For some reason, restarting nvda allowed the mouse pointer to be routed to the uninstall control, which didn't have a role nvda recognized. Man avast is whiny when you go to remove it. Please please please please please don't uninstall me. What's interesting is the CDEX is gplv3 open source software, but either the installer isn't or it is and the CDEX people haven't tried modifying it. If it bundles stuff, it probably isn't because they wouldn't want to open that. I've never heard of this golden cursor, but I think it's an NVDA addon you can install. I'll try nvda+kp enter, I wonder what that does. I use the desktop keyboard layout, so that might be the laptop equivalent. While I'm on the subject, if I were to buy a windows tablet would NVDA switch seemlessly between keyboard and touch input modes? It's one thing I've been wanting  for a while, since I don't really seem to like android. Nothing against android whatsoever, but I just can't seem to get the hang of it. Plus, if I had a windows tablet I could mud from my swing out in the yard, and watch my video game walkthroughs from anywhere. My laptop currently has no battery in it so it might as well be a desktop. The problem is, windows tablets are not cheap, but an 80 dollar windows tablet and a cheap bluetooth keyboard would be fantastic. I'm going to assume that windows tablets are x64 and not ARM? In plain english, they have the same or similar hardware parts as a normal desktop or laptop computer would have plus a touch screen, instead of parts a smartphone would have in them, because windows as far as I know does not yet support that type of machine, at least it didn't last I looked. Better stop there, I'll change the subject so people don't get confused.

Thanks

Kendell Clark



On 2/15/2017 3:24 AM, Simon Jaeger wrote:

Glad to hear CDex is still being updated, but I definitely feel your pain on the annoyingly inaccessible installers. The problem is that the CDex developers can do absolutely nothing about it, because the installer is created by a third party developer. I have managed to get NVDA to uncheck those options in the past, but I now don't remember how. Something about golden cursor and simulated mouse movement. Also, while we're on the subject, did you ever try switching to object review and doing an NVDA+enter on the uninstall button? No point installing a whole JAWS demo if you can make it work another way. If you route the mouse with mouse tracking enabled, and you don't hear the name of the button spoken, it is possible that NVDA doesn't actually know where the button is. This can sometimes happen if you're using object navigation keystrokes but you're in screen review mode, for instance.

It looks like Dropbox has decided that my link to a piece of free software is in fact a violation of copyright law. Fantastic logical deduction. I put UTorrent 3.2.1 in an encrypted zip file. The password is utorrent:

https://dl.dropboxusercontent.com/u/1689280/software/utorrent.zip


On 2017-02-15 1:12, Quentin Christensen wrote:
Simon,

Re CDex,

The latest stable version is 1.82, released on 21st December 2016.  It definitely works on Windows 10 although it still has much the same interface it has had for about as long as I've used it.

Regards

Quentin.


On Wed, Feb 15, 2017 at 3:18 PM, Simon Jaeger <simon@...> wrote:
Hi,

If you were much of a command-line Linux user, you might want to check out Windows 10 bash:

http://www.howtogeek.com/249966/how-to-install-and-use-the-linux-bash-shell-on-windows-10/


YoutubeDLG is what I use for my videos. You can set some options in preferences according to whether you want to convert to audio and keep the video. You can also put custom command line parameters into its configuration which will get passed to youtube-dl directly. Personally, I keep the "convert to audio" checkbox unchecked, and add a -x to the command line parameters so that the original format gets preserved in the case of aac or opus audio. This depends entirely on whether you want to keep the video though.

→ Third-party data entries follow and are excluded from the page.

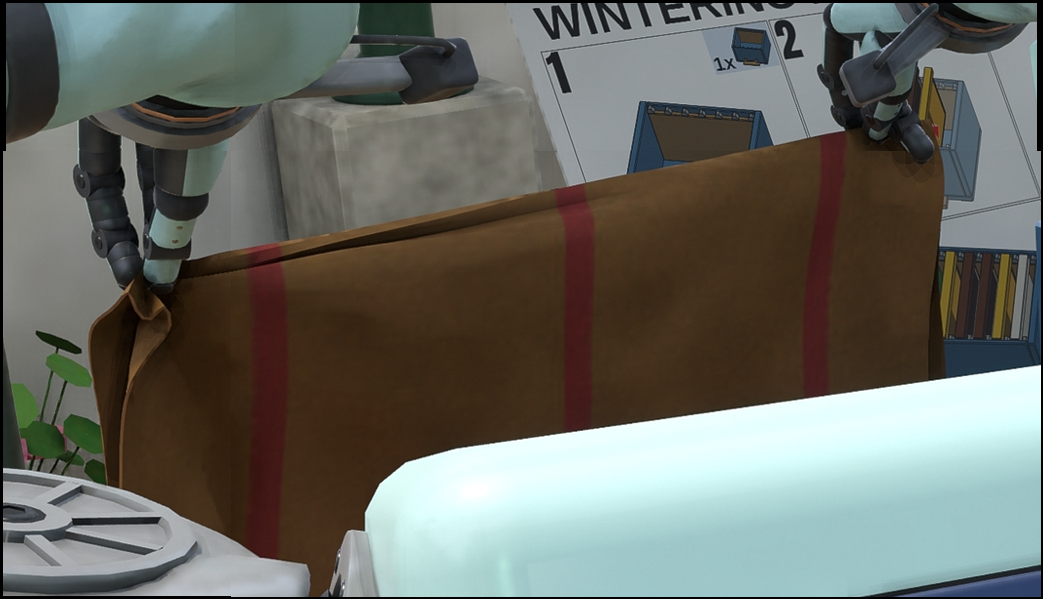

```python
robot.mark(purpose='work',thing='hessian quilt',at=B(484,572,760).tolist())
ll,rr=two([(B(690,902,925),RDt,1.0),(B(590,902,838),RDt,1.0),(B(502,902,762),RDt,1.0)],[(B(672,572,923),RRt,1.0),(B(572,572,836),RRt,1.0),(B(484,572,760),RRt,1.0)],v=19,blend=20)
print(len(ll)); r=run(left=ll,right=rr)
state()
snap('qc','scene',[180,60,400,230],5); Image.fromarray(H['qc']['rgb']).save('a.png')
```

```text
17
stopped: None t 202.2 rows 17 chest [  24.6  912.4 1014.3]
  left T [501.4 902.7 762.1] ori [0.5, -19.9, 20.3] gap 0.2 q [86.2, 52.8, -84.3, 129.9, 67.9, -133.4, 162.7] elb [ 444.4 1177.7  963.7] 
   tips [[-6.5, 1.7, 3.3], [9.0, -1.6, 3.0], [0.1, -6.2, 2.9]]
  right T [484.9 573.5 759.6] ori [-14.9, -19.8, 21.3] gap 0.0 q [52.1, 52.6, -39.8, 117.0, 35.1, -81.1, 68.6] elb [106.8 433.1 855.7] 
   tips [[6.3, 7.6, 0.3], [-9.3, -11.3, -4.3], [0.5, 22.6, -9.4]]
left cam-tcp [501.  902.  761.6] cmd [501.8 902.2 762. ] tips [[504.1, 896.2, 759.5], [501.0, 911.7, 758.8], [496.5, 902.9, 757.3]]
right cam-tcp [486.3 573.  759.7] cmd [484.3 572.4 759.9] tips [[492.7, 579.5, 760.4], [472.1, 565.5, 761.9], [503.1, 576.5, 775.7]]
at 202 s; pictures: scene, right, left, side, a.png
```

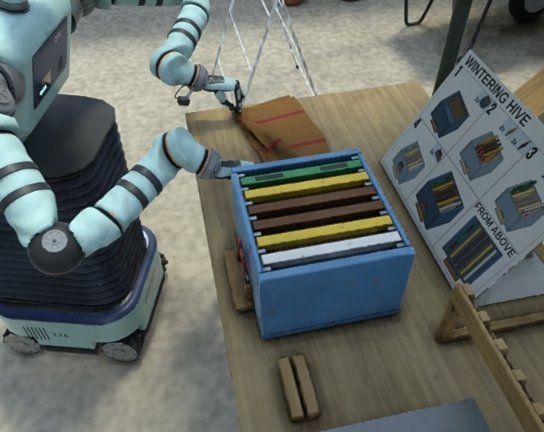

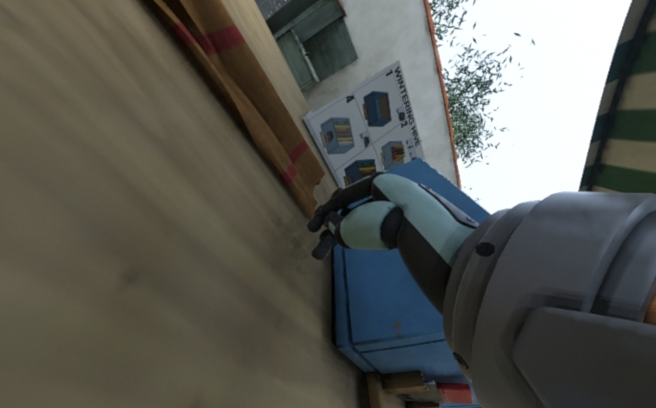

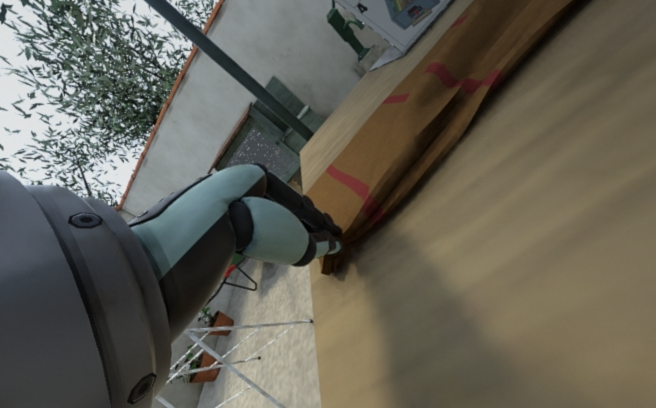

CDex is definitely good, though I don't know if it's updated for Windows 10. It was the first ripper I ever used and worked until I decided to just use GoldWave's internal converter.

For torrenting, I use UTorrent, but a much older version (3.2.1). I don't know off hand where one can download this, so if you trust a google search more than a random stranger on a mailing list, feel free to find your own download. However, this is my copy and it's running well on two of my machines:

https://dl.dropboxusercontent.com/u/1689280/software/utorrent.exe

A few people talked about driveragent being good, but it's not free. However, I was told it was 30 to 40 dollars for up to 10 machines. If that's your thing, give it a try. I'm also told the free version will tell you which drivers you need, but will not download them automatically. Don't quote me on either of those things.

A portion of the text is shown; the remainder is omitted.